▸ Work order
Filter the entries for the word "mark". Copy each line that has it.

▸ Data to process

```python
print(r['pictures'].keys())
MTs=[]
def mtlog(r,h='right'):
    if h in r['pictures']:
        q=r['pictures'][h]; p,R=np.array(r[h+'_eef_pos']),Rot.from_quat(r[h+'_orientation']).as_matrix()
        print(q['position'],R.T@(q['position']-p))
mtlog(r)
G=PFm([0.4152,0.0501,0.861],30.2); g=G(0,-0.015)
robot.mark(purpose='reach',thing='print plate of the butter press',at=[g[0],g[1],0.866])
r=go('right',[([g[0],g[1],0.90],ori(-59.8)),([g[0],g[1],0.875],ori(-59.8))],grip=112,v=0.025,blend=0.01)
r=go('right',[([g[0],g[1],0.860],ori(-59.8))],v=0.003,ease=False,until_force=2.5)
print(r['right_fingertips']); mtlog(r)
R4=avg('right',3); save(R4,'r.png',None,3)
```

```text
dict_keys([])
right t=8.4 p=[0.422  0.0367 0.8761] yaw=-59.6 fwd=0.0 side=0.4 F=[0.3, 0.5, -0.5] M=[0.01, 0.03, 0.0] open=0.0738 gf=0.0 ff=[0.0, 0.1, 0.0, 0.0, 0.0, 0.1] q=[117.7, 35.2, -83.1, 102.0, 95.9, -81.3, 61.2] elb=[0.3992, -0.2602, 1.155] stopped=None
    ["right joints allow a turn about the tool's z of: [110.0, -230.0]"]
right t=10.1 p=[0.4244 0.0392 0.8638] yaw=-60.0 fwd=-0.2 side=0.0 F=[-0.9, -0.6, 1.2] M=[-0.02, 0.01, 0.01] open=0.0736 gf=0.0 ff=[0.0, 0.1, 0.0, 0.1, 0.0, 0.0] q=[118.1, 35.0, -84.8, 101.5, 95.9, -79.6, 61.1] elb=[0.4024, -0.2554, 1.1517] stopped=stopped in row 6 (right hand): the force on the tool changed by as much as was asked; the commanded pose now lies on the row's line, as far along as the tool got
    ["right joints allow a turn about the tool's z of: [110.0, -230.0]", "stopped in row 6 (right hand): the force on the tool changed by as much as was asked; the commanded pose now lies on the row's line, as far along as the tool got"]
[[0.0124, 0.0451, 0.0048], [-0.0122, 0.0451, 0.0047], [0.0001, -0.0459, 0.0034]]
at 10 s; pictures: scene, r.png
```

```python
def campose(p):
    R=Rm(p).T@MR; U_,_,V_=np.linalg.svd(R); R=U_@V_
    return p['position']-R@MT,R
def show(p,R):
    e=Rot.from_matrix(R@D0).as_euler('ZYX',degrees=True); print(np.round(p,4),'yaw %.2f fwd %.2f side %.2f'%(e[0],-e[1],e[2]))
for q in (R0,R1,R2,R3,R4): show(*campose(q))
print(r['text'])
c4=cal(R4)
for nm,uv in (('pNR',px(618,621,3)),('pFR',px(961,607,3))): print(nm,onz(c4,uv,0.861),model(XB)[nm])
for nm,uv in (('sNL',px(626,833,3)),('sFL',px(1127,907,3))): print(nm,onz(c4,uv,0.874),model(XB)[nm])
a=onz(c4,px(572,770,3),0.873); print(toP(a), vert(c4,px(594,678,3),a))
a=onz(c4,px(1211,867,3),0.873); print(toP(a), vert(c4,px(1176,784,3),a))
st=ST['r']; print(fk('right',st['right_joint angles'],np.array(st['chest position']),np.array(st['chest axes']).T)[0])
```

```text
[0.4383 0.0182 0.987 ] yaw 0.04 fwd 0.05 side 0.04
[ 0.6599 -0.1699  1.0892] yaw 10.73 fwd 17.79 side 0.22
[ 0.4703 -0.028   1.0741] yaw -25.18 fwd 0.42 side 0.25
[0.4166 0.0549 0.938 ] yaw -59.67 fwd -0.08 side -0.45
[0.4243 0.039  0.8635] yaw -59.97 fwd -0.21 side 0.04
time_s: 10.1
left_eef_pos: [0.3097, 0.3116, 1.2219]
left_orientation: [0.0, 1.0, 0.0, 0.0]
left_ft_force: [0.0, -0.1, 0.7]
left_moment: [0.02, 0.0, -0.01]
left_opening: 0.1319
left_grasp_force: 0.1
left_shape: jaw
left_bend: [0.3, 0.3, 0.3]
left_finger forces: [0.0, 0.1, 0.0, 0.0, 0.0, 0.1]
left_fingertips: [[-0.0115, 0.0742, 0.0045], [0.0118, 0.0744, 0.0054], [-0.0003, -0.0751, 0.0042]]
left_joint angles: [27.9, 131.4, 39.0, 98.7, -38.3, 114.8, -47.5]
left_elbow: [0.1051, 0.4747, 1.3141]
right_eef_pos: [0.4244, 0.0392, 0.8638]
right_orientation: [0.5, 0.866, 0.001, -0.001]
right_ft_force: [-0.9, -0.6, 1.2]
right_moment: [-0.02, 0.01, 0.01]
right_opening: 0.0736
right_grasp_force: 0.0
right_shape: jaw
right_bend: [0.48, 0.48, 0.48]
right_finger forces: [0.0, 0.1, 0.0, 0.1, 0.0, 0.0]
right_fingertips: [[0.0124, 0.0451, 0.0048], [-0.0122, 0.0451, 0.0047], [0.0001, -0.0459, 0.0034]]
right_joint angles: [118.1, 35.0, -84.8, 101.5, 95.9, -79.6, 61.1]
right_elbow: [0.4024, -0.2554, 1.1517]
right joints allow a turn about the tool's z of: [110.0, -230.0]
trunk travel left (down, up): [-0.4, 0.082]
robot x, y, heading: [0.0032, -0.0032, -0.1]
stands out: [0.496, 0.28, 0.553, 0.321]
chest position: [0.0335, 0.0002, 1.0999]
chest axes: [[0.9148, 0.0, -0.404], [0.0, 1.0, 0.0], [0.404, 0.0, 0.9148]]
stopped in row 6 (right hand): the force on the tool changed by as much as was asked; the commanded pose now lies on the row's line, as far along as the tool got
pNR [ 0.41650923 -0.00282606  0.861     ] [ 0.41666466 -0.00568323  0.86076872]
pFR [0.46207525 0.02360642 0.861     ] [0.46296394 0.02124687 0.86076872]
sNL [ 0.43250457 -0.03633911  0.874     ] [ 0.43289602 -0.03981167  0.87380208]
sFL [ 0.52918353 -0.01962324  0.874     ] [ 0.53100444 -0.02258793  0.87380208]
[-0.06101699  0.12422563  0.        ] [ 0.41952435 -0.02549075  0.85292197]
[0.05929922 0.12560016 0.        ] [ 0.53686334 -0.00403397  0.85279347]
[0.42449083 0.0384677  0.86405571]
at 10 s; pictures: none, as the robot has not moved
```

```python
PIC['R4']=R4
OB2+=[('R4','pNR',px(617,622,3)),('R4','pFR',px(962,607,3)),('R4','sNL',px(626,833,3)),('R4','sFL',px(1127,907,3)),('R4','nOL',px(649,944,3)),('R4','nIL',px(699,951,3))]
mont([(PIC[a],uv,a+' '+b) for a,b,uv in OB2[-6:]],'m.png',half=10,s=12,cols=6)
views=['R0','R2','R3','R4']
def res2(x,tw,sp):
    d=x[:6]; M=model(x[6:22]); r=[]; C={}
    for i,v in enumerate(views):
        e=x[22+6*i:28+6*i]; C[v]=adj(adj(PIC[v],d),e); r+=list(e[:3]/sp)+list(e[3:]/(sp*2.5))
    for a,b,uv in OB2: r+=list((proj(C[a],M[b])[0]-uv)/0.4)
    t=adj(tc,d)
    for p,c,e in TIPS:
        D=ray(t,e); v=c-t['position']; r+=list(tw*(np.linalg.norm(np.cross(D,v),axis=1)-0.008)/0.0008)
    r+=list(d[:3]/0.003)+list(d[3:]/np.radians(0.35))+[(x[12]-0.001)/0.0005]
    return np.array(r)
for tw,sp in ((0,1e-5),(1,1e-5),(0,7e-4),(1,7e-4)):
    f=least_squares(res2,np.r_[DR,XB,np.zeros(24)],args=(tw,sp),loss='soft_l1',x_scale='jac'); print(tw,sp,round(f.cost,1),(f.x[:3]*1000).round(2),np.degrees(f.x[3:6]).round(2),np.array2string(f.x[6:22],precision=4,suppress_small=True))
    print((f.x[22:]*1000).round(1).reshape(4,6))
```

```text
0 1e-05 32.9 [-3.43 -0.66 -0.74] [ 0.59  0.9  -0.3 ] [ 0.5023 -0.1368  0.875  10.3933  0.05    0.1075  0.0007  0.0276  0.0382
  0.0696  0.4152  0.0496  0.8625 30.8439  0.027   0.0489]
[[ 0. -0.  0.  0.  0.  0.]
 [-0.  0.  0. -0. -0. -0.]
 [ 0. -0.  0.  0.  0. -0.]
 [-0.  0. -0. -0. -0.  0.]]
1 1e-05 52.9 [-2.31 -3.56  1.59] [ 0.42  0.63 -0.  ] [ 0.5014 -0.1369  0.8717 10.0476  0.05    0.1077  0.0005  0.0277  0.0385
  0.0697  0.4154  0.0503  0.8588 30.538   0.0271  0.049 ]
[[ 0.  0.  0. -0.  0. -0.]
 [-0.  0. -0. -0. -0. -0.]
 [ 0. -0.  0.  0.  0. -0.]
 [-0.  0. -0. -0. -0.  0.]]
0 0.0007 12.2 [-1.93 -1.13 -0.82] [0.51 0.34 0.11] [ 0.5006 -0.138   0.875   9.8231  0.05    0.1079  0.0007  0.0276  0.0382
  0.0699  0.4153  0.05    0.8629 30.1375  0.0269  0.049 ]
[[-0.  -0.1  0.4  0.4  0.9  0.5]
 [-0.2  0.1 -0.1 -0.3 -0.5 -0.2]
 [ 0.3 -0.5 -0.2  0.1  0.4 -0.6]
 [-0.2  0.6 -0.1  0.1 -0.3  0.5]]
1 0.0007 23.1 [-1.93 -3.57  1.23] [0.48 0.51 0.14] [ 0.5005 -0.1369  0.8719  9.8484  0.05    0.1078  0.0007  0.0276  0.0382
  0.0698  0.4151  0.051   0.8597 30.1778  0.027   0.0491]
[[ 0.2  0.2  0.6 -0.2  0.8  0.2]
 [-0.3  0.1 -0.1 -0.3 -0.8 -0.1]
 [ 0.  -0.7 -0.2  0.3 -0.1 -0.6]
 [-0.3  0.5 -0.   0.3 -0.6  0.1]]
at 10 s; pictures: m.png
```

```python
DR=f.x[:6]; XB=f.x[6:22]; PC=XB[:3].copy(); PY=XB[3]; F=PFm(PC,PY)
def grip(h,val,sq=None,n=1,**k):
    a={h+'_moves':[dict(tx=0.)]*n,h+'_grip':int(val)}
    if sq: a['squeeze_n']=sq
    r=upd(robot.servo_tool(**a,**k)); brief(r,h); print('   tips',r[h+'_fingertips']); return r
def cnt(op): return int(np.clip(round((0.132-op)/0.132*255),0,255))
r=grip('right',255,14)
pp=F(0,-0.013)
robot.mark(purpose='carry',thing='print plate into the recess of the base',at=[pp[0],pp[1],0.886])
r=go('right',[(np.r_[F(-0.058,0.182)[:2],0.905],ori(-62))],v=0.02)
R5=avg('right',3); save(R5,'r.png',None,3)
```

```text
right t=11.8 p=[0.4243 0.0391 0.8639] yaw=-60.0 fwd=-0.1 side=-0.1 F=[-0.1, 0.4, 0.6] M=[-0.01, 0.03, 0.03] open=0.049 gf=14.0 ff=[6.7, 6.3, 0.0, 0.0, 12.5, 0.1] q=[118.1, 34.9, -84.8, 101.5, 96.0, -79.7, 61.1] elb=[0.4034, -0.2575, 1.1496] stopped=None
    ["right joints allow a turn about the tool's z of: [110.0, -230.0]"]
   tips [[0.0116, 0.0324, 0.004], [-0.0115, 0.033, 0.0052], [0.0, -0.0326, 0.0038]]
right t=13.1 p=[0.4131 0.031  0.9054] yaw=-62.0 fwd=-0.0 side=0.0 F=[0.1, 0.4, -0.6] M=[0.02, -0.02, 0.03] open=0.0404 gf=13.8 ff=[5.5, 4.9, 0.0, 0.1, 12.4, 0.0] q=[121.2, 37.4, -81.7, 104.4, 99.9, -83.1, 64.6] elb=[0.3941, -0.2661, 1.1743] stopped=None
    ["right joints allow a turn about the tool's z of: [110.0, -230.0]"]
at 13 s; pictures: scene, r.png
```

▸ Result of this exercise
robot.mark(purpose='reach',thing='print plate of the butter press',at=[g[0],g[1],0.866])
robot.mark(purpose='carry',thing='print plate into the recess of the base',at=[pp[0],pp[1],0.886])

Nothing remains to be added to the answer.